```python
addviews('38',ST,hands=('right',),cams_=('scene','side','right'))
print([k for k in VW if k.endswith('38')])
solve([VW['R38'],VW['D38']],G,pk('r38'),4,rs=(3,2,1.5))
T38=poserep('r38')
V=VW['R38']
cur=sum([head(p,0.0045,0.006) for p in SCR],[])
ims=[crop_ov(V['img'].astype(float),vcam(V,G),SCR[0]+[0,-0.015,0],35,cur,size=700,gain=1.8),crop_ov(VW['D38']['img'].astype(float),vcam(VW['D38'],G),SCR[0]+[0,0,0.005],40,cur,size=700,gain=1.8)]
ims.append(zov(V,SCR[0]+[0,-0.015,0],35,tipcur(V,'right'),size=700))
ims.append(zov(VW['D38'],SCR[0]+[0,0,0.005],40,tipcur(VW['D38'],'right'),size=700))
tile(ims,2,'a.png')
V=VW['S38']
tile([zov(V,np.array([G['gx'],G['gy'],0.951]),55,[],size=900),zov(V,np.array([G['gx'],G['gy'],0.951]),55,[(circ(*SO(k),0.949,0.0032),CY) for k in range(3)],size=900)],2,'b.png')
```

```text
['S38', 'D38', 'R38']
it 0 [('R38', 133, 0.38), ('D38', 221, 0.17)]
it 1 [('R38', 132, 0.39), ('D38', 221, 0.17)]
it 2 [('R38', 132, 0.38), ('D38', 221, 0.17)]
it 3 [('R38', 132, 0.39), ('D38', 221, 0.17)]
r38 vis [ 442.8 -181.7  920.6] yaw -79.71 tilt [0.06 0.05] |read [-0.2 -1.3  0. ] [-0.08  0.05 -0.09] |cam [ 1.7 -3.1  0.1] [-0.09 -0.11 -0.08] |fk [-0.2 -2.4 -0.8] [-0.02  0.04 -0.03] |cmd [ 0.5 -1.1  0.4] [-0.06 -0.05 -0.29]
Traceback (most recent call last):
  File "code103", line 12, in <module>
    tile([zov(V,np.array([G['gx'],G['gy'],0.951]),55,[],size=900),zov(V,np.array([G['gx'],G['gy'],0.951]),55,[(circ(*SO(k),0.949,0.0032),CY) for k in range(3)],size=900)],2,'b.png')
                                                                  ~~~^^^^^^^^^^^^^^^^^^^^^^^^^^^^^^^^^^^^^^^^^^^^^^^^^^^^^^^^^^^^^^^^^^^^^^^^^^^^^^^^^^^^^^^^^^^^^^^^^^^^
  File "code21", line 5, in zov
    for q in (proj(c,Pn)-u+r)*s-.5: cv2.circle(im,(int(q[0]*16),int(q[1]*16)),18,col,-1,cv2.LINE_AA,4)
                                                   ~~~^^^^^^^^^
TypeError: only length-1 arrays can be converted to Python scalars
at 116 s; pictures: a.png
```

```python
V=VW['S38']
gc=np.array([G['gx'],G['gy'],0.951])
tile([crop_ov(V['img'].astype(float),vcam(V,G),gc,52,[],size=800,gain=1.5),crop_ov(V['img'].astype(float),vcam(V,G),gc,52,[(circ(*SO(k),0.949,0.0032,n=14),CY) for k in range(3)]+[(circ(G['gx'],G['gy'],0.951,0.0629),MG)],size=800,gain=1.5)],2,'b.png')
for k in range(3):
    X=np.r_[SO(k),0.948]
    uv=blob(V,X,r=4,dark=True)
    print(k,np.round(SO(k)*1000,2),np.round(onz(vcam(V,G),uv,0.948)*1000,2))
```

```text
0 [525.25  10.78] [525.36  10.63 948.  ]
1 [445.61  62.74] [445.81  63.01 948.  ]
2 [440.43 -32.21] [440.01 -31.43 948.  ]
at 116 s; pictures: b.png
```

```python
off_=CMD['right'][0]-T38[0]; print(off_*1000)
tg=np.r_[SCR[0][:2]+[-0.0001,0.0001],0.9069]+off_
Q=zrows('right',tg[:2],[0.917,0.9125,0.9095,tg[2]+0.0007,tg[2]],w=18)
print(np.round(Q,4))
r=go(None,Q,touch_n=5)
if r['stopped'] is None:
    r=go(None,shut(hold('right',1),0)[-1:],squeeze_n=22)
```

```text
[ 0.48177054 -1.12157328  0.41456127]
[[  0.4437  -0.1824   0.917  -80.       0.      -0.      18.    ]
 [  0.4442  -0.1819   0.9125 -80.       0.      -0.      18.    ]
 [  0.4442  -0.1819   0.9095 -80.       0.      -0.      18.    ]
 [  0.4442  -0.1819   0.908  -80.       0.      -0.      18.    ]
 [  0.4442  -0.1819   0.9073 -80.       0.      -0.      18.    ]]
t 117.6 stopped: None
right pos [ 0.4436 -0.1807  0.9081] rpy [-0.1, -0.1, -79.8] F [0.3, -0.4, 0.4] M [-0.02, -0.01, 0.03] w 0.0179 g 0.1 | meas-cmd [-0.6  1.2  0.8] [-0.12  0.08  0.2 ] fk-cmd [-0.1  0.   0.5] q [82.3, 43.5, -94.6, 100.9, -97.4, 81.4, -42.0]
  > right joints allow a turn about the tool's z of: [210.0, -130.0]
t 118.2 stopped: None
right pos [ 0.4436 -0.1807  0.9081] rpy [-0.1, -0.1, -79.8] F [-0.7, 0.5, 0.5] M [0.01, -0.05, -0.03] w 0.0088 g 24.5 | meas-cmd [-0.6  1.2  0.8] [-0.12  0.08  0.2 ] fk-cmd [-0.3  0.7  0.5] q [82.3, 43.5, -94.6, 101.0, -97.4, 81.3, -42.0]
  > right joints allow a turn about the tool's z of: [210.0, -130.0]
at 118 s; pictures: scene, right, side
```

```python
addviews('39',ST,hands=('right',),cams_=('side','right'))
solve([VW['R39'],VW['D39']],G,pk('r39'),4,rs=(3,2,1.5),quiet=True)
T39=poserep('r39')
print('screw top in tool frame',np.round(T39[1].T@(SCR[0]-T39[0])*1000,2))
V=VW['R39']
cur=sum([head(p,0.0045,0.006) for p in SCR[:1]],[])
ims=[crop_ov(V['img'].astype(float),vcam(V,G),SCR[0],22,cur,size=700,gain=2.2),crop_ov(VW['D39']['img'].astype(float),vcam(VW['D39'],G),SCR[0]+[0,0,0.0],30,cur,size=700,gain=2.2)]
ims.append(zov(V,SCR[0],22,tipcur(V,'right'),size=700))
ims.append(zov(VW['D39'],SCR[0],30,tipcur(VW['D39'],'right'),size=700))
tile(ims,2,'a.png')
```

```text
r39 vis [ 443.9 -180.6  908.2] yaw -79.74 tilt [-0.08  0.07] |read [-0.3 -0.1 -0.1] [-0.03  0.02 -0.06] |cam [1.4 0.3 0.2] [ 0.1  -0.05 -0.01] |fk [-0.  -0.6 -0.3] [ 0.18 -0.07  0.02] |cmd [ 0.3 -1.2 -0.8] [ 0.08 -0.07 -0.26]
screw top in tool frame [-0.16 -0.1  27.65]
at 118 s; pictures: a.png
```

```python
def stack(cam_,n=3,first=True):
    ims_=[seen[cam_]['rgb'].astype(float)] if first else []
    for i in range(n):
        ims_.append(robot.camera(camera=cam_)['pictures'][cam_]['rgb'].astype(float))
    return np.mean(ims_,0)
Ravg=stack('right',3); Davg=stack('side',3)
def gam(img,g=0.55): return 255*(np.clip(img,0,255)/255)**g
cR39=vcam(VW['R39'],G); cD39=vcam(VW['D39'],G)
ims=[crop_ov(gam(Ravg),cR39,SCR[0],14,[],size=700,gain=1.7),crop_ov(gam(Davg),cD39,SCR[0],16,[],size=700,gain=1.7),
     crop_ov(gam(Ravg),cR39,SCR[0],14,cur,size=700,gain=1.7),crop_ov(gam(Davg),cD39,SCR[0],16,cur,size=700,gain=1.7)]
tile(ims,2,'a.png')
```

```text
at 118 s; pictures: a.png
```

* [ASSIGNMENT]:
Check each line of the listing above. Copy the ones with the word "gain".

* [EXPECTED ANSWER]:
ims=[crop_ov(V['img'].astype(float),vcam(V,G),SCR[0]+[0,-0.015,0],35,cur,size=700,gain=1.8),crop_ov(VW['D38']['img'].astype(float),vcam(VW['D38'],G),SCR[0]+[0,0,0.005],40,cur,size=700,gain=1.8)]
tile([crop_ov(V['img'].astype(float),vcam(V,G),gc,52,[],size=800,gain=1.5),crop_ov(V['img'].astype(float),vcam(V,G),gc,52,[(circ(*SO(k),0.949,0.0032,n=14),CY) for k in range(3)]+[(circ(G['gx'],G['gy'],0.951,0.0629),MG)],size=800,gain=1.5)],2,'b.png')
ims=[crop_ov(V['img'].astype(float),vcam(V,G),SCR[0],22,cur,size=700,gain=2.2),crop_ov(VW['D39']['img'].astype(float),vcam(VW['D39'],G),SCR[0]+[0,0,0.0],30,cur,size=700,gain=2.2)]
ims=[crop_ov(gam(Ravg),cR39,SCR[0],14,[],size=700,gain=1.7),crop_ov(gam(Davg),cD39,SCR[0],16,[],size=700,gain=1.7),
     crop_ov(gam(Ravg),cR39,SCR[0],14,cur,size=700,gain=1.7),crop_ov(gam(Davg),cD39,SCR[0],16,cur,size=700,gain=1.7)]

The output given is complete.